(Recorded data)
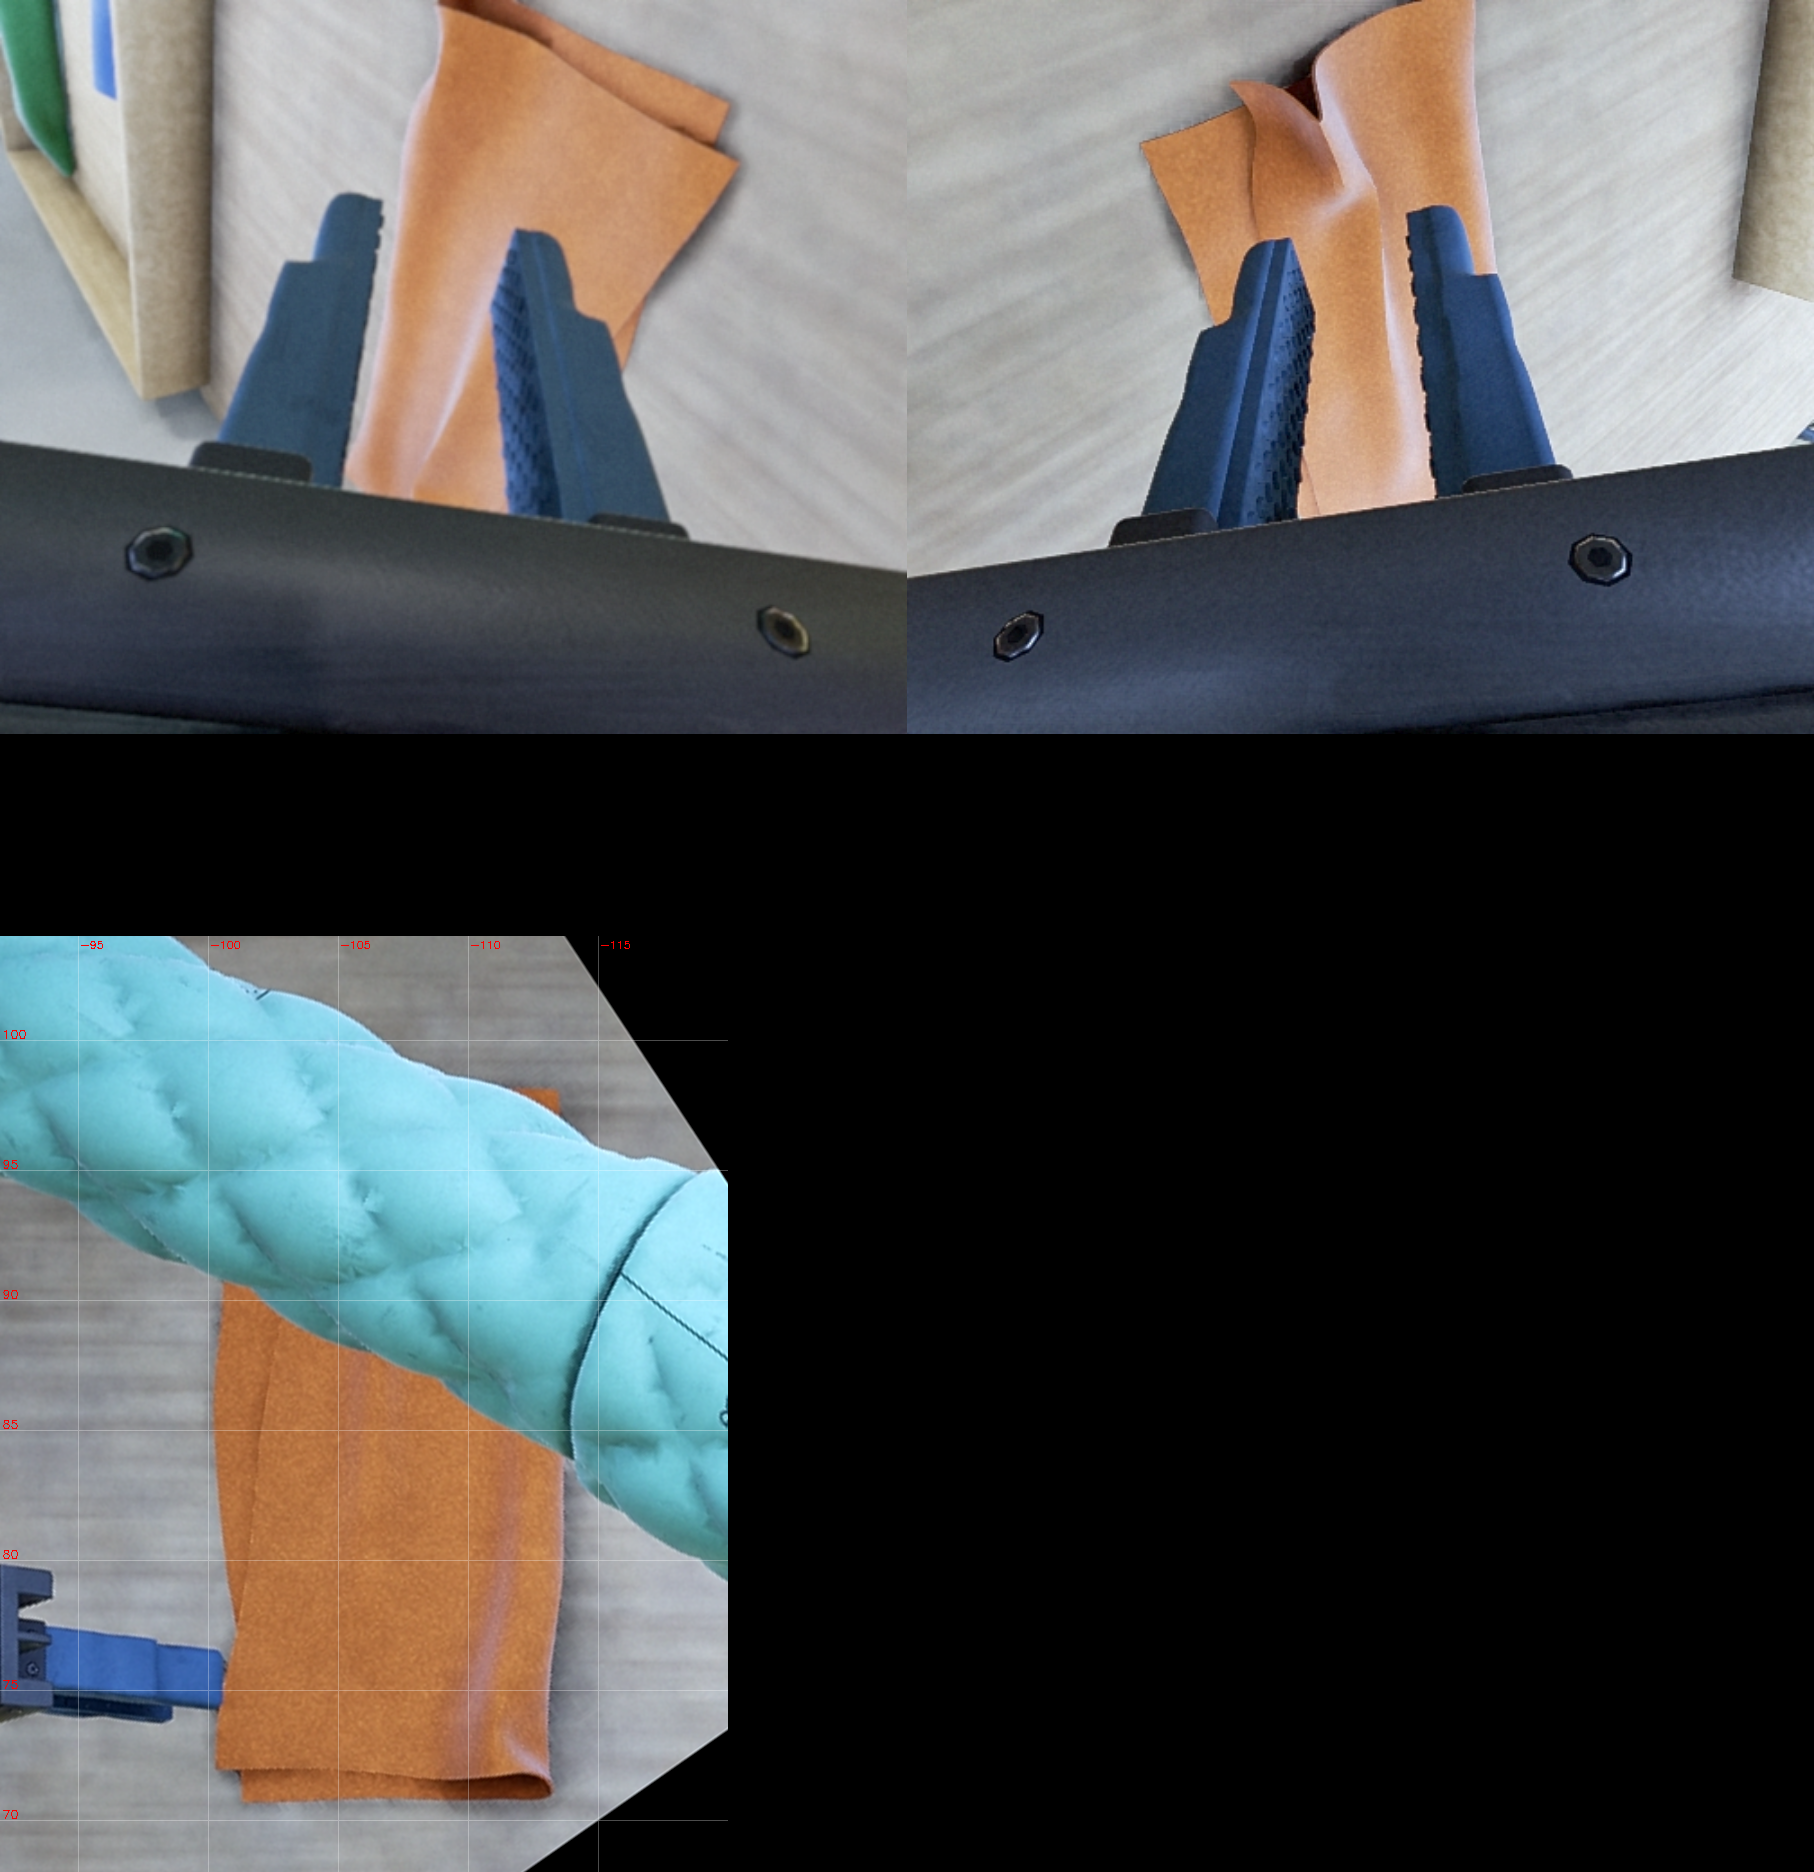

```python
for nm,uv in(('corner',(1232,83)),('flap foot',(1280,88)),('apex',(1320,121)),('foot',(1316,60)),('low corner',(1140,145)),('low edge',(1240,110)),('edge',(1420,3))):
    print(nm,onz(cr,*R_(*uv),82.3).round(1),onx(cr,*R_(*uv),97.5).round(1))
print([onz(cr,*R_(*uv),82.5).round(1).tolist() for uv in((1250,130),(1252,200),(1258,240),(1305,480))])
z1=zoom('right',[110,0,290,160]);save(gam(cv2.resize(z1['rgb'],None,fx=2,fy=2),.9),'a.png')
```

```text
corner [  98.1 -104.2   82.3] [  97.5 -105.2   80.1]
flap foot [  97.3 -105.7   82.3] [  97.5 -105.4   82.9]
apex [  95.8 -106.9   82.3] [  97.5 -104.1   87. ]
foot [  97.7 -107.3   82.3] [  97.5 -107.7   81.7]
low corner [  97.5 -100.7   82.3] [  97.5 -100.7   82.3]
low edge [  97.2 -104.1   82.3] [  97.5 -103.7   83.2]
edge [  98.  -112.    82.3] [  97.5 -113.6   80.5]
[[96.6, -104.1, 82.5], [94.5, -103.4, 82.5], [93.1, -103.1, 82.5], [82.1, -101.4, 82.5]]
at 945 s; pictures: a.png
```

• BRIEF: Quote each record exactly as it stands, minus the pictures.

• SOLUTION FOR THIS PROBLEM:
```python
for nm,uv in(('corner',(1232,83)),('flap foot',(1280,88)),('apex',(1320,121)),('foot',(1316,60)),('low corner',(1140,145)),('low edge',(1240,110)),('edge',(1420,3))):
    print(nm,onz(cr,*R_(*uv),82.3).round(1),onx(cr,*R_(*uv),97.5).round(1))
print([onz(cr,*R_(*uv),82.5).round(1).tolist() for uv in((1250,130),(1252,200),(1258,240),(1305,480))])
z1=zoom('right',[110,0,290,160]);save(gam(cv2.resize(z1['rgb'],None,fx=2,fy=2),.9),'a.png')
```

```text
corner [  98.1 -104.2   82.3] [  97.5 -105.2   80.1]
flap foot [  97.3 -105.7   82.3] [  97.5 -105.4   82.9]
apex [  95.8 -106.9   82.3] [  97.5 -104.1   87. ]
foot [  97.7 -107.3   82.3] [  97.5 -107.7   81.7]
low corner [  97.5 -100.7   82.3] [  97.5 -100.7   82.3]
low edge [  97.2 -104.1   82.3] [  97.5 -103.7   83.2]
edge [  98.  -112.    82.3] [  97.5 -113.6   80.5]
[[96.6, -104.1, 82.5], [94.5, -103.4, 82.5], [93.1, -103.1, 82.5], [82.1, -101.4, 82.5]]
at 945 s; pictures: a.png
```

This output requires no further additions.